6. En second lieu, si les faits qui sont reprochés à M. A… et qui ont donné lieu aux condamnations mentionnées au point 3 ci-dessus ne sont pas contestés par le requérant et figurent sur le bulletin numéro 2 de son casier judiciaire, tel que cela ressort des pièces produites par le ministre, ils ont été respectivement commis dix-neuf ans et dix-sept ans avant la date de la décision attaquée. Par ailleurs, il ne ressort pas des pièces du dossier et n’est pas allégué que M. A… aurait commis d’autres infractions depuis le 21 mai 2005, le requérant soutenant par ailleurs qu’il n’en a commis aucune depuis cette date. Par suite, M. A… est fondé à soutenir qu’en retenant, pour rejeter sa demande de naturalisation, le motif tiré de l’accomplissement des faits de vol en réunion, de recel de bien et de conduite sans permis qui, s’ils sont empreints de gravité, sont particulièrement anciens et isolés, le ministre de l’intérieur a, dans les circonstances particulières de l’espèce, entaché la décision attaquée d’une erreur manifeste d’appréciation.

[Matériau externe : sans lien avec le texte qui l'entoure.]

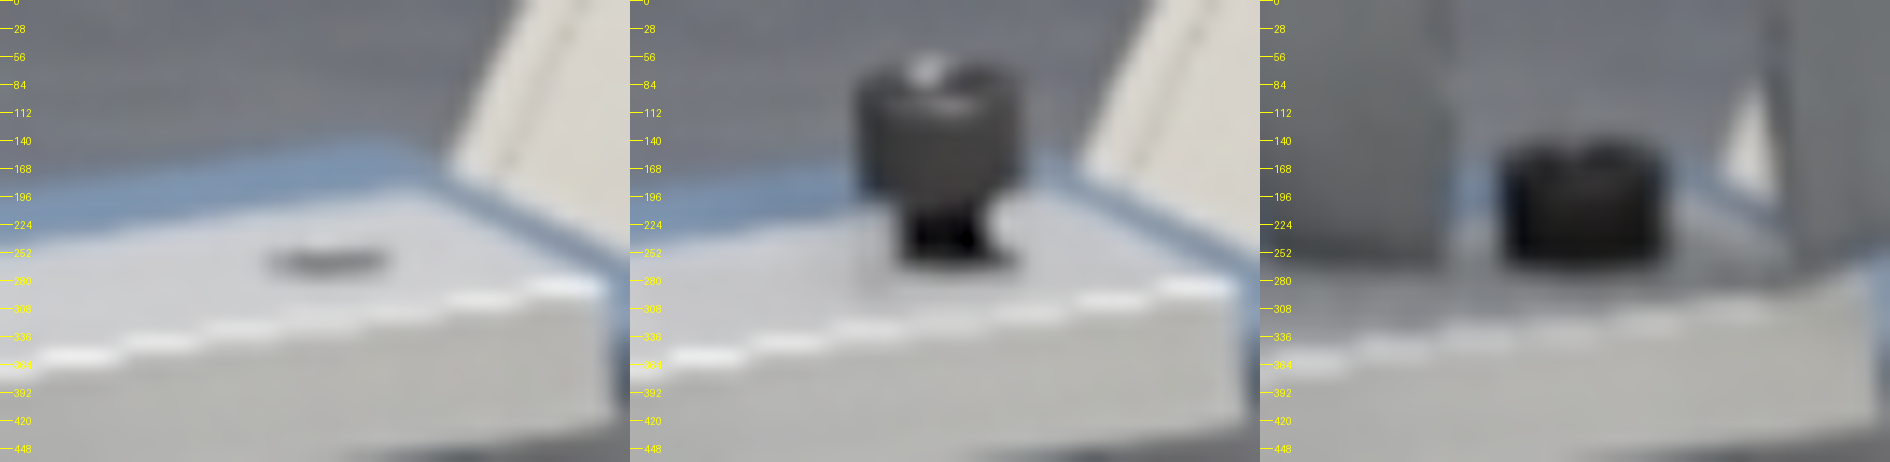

7. Il résulte de tout ce qui précède que M. A… est fondé à demander l’annulation de la décision du 22 août 2022 par laquelle le ministre de l’intérieur a rejeté sa demande d’acquisition de la nationalité française.
Sur les conclusions à fin d’injonction :
8. Le présent jugement implique nécessairement qu’il soit de nouveau statué sur la demande de naturalisation de M. A…. Par suite, il y a lieu d’enjoindre au ministre de l’intérieur de procéder à ce réexamen dans le délai de six mois suivant la notification du présent jugement, sans qu’il soit besoin d’assortir cette injonction d’une astreinte.
Sur les frais liés au litige :
9. Il y a lieu, dans les circonstances de l’espèce, de mettre à la charge de l’Etat le versement à M. A…, de la somme de 1 200 euros en application des dispositions de l’article L.761-1 du code de justice administrative.
D E C I D E :
Article 1er : La décision du 22 août 2022 par laquelle le ministre de l’intérieur a rejeté la demande de naturalisation de M. A… est annulée.
Article 2 : Il est enjoint au ministre de l’intérieur de procéder au réexamen de la demande de naturalisation de M. A… dans un délai de six mois à compter de la notification du présent jugement.
Article 3 : L’Etat versera la somme de 1 200 euros à M. A… en application de l’article L. 761-1 du code de justice administrative.
Article 4 : Le surplus des conclusions de la requête est rejeté.
Article 5 : Le présent jugement sera notifié à M. B… A… et au ministre de l’intérieur.
Copie en sera adressée à Me Rodrigues-Devesas.
Délibéré après l’audience du 5 février 2026 à laquelle siégeaient :
Mme Béria-Guillaumie, présidente,
Mme Gibson-Théry première conseillère,
Mme Baufumé, première conseillère.
Rendu public par mise à disposition au greffe le 5 mars 2026.
La rapporteure,
A. Baufumé
La présidente,
M. Béria-Guillaumie
Le greffier,
P. Vosseler
La République mande et ordonne au ministre de l’intérieur en ce qui le concerne ou à tous commissaires de justice à ce requis en ce qui concerne les voies de droit commun contre les parties privées, de pourvoir à l’exécution de la présente décision.